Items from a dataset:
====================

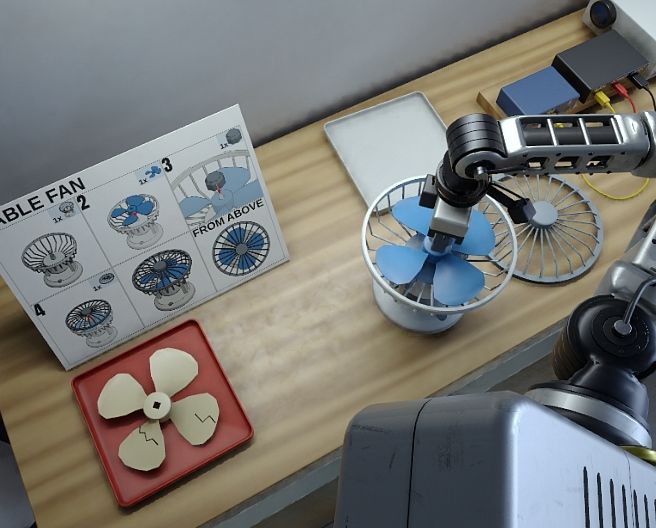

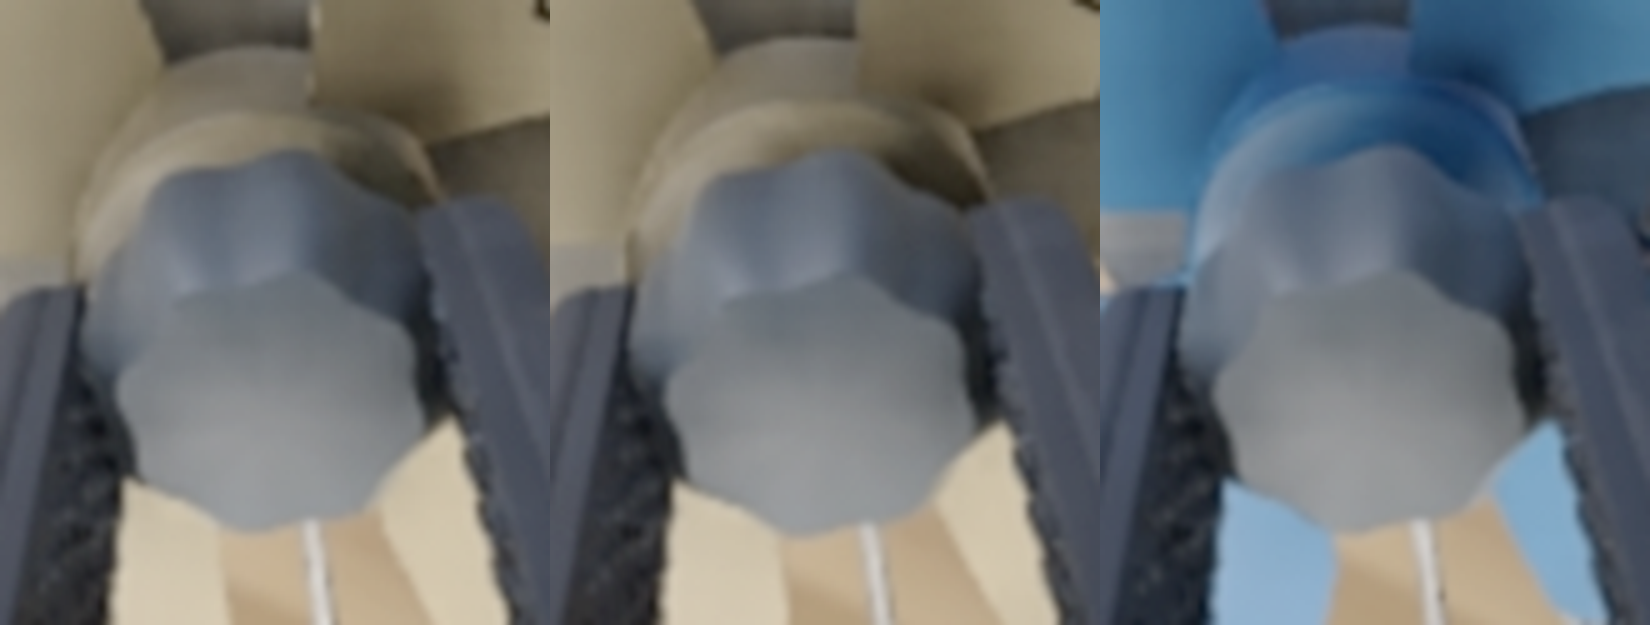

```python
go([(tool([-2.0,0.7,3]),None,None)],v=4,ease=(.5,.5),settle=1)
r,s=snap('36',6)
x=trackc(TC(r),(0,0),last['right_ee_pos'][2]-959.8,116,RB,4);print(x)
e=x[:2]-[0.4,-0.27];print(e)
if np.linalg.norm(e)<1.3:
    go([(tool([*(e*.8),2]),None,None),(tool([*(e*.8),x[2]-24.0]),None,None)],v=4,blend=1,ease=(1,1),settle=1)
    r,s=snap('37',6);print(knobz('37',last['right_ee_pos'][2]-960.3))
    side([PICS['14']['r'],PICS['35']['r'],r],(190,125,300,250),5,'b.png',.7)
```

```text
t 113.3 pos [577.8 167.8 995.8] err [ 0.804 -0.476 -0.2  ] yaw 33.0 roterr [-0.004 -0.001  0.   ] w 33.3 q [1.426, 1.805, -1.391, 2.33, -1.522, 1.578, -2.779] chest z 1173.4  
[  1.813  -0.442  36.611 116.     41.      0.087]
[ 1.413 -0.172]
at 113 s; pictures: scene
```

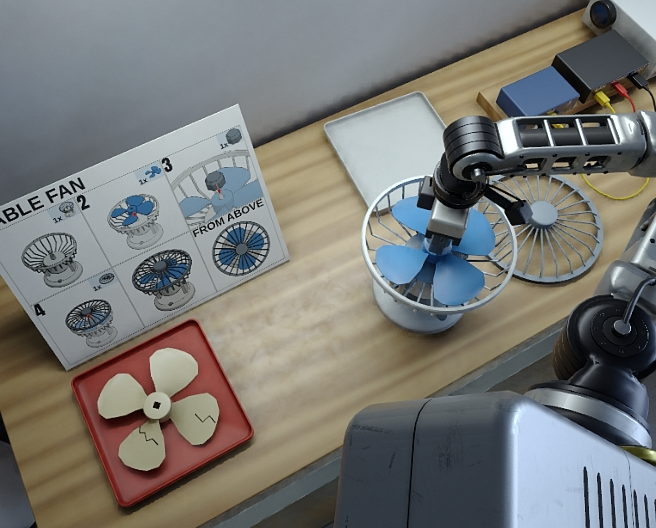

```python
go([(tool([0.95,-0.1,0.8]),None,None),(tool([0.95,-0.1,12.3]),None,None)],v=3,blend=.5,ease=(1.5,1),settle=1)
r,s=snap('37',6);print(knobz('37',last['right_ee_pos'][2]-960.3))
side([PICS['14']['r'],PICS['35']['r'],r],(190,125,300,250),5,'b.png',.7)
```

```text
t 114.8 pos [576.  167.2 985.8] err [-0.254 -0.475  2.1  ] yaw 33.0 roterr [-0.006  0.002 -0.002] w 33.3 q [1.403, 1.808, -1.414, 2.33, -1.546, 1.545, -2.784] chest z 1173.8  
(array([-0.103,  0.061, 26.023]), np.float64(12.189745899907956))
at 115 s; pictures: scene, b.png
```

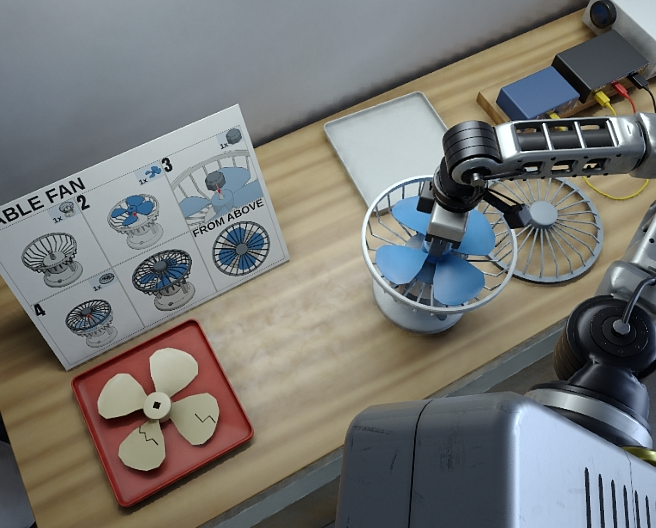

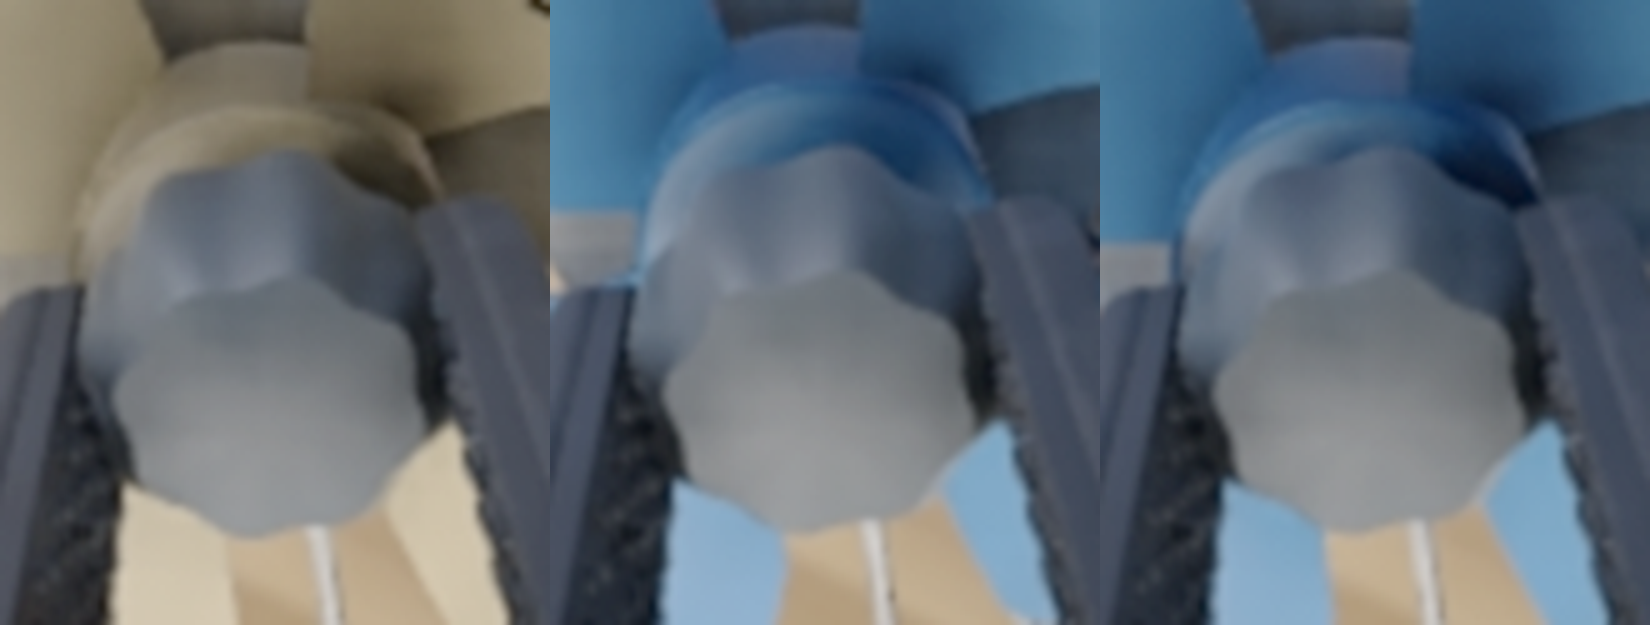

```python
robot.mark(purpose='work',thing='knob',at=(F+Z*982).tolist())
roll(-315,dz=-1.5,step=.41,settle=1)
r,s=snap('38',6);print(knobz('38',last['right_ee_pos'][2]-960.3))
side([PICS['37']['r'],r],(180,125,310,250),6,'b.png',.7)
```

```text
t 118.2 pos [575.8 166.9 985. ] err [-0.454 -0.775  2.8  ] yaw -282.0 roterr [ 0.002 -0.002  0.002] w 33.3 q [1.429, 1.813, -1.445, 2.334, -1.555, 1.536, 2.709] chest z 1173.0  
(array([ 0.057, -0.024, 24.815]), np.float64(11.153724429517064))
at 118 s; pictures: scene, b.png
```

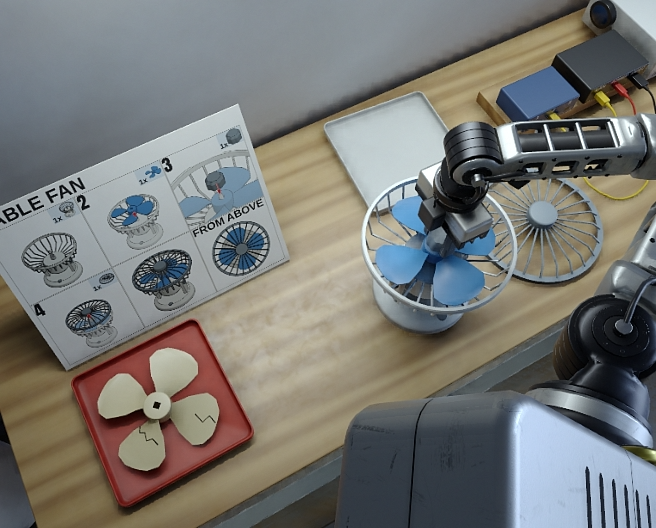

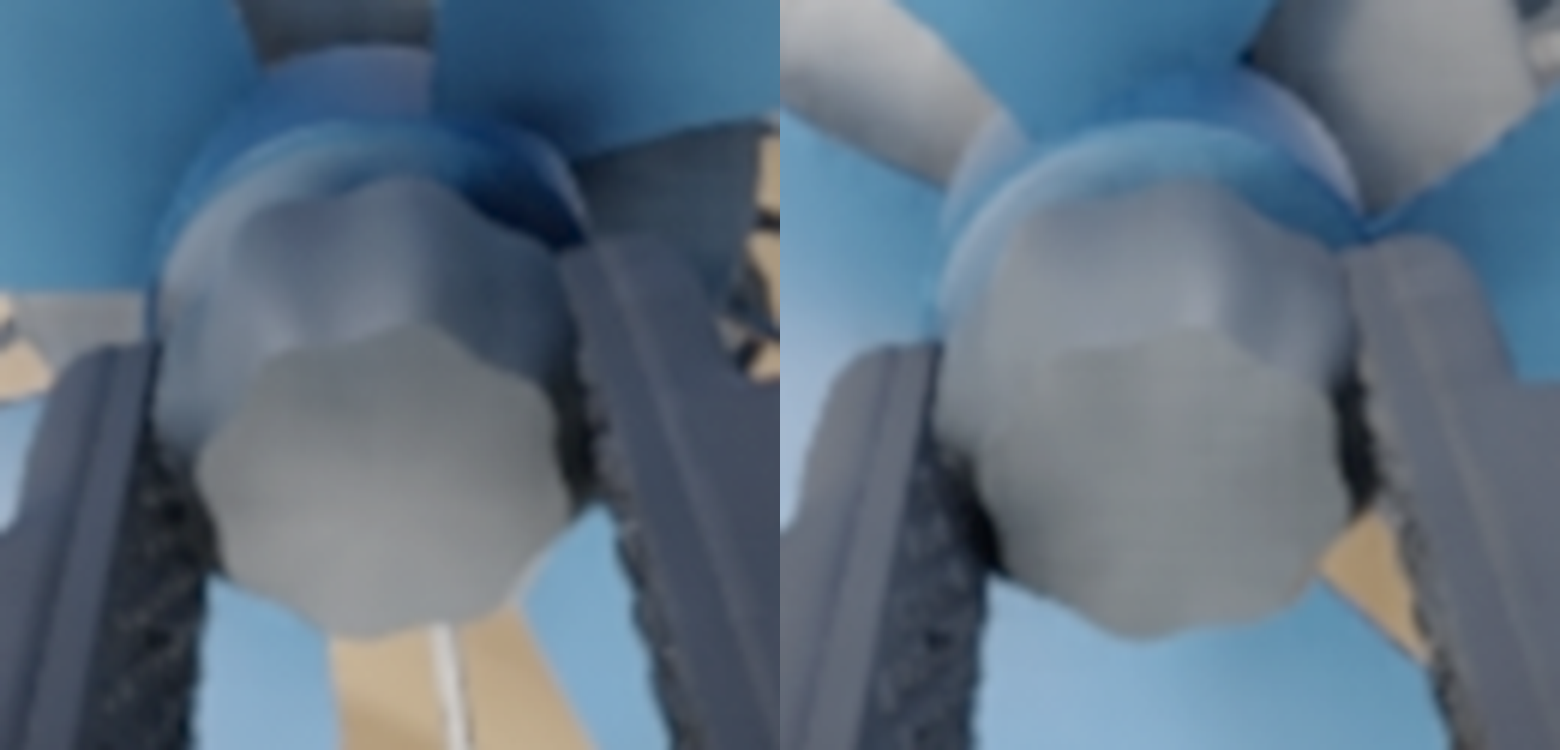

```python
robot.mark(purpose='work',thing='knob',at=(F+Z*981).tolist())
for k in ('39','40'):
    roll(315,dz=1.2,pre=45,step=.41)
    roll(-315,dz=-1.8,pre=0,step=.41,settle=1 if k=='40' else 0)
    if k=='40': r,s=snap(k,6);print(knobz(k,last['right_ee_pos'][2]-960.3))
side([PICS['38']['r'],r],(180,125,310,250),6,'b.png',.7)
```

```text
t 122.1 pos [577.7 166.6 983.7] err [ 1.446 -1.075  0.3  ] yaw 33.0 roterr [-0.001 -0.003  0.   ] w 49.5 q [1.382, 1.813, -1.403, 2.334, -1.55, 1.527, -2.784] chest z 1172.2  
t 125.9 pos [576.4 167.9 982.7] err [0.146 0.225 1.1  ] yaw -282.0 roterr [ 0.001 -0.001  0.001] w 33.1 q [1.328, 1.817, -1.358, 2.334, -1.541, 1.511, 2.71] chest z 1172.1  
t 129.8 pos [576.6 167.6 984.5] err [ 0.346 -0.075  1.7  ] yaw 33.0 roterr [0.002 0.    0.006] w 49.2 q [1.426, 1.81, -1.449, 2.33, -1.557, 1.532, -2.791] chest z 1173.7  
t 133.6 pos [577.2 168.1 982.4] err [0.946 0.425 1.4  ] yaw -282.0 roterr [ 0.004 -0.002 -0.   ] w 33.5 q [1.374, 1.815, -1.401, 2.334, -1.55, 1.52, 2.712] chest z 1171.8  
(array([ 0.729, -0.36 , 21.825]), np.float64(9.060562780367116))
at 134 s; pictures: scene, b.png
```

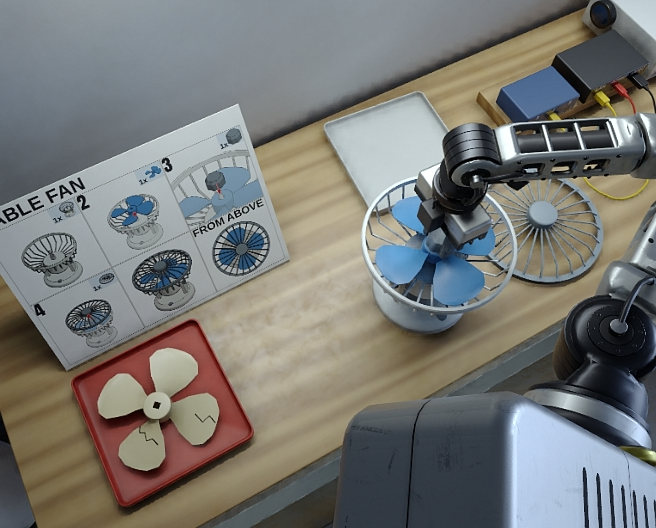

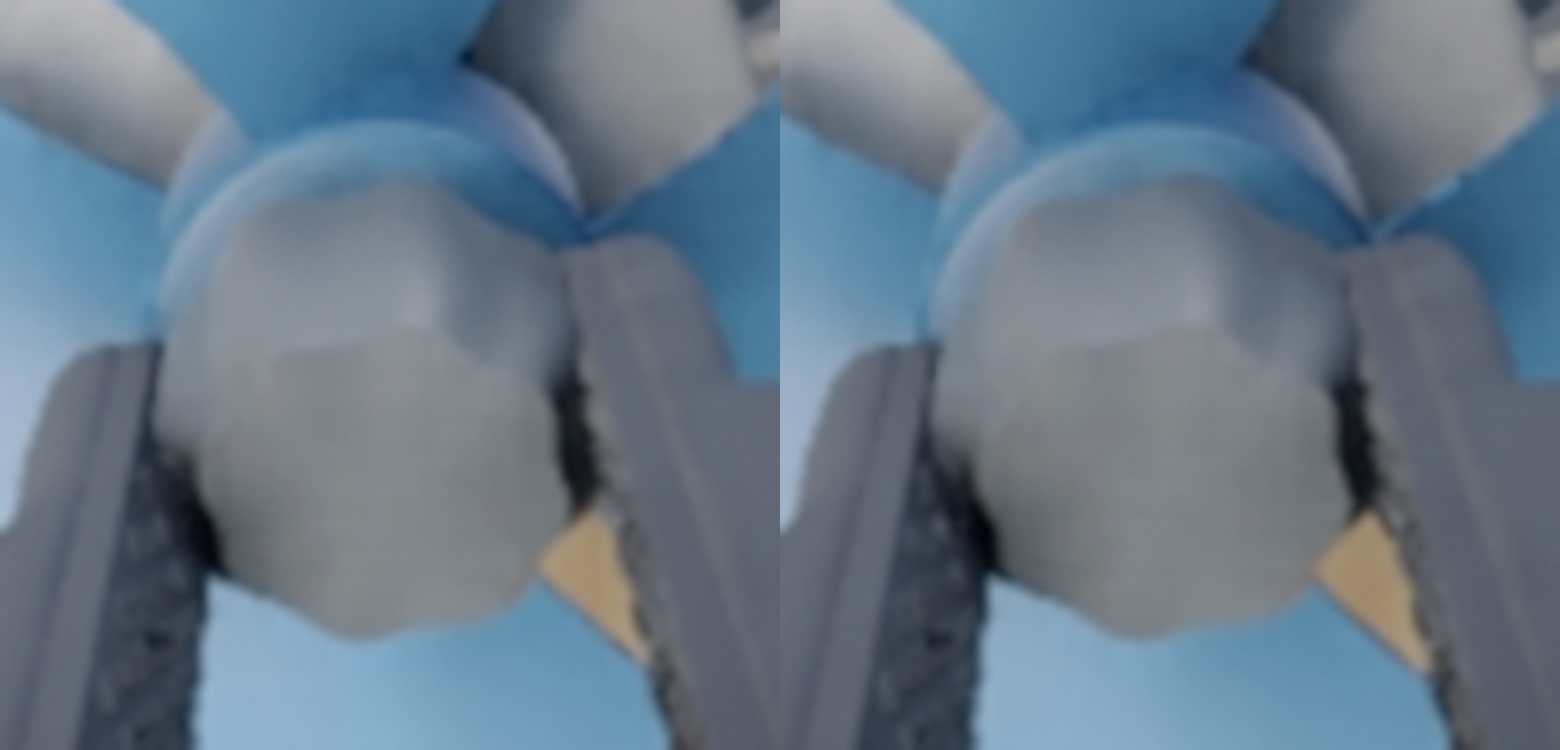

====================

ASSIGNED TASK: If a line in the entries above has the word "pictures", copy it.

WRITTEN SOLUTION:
at 113 s; pictures: scene
at 115 s; pictures: scene, b.png
at 118 s; pictures: scene, b.png
at 134 s; pictures: scene, b.png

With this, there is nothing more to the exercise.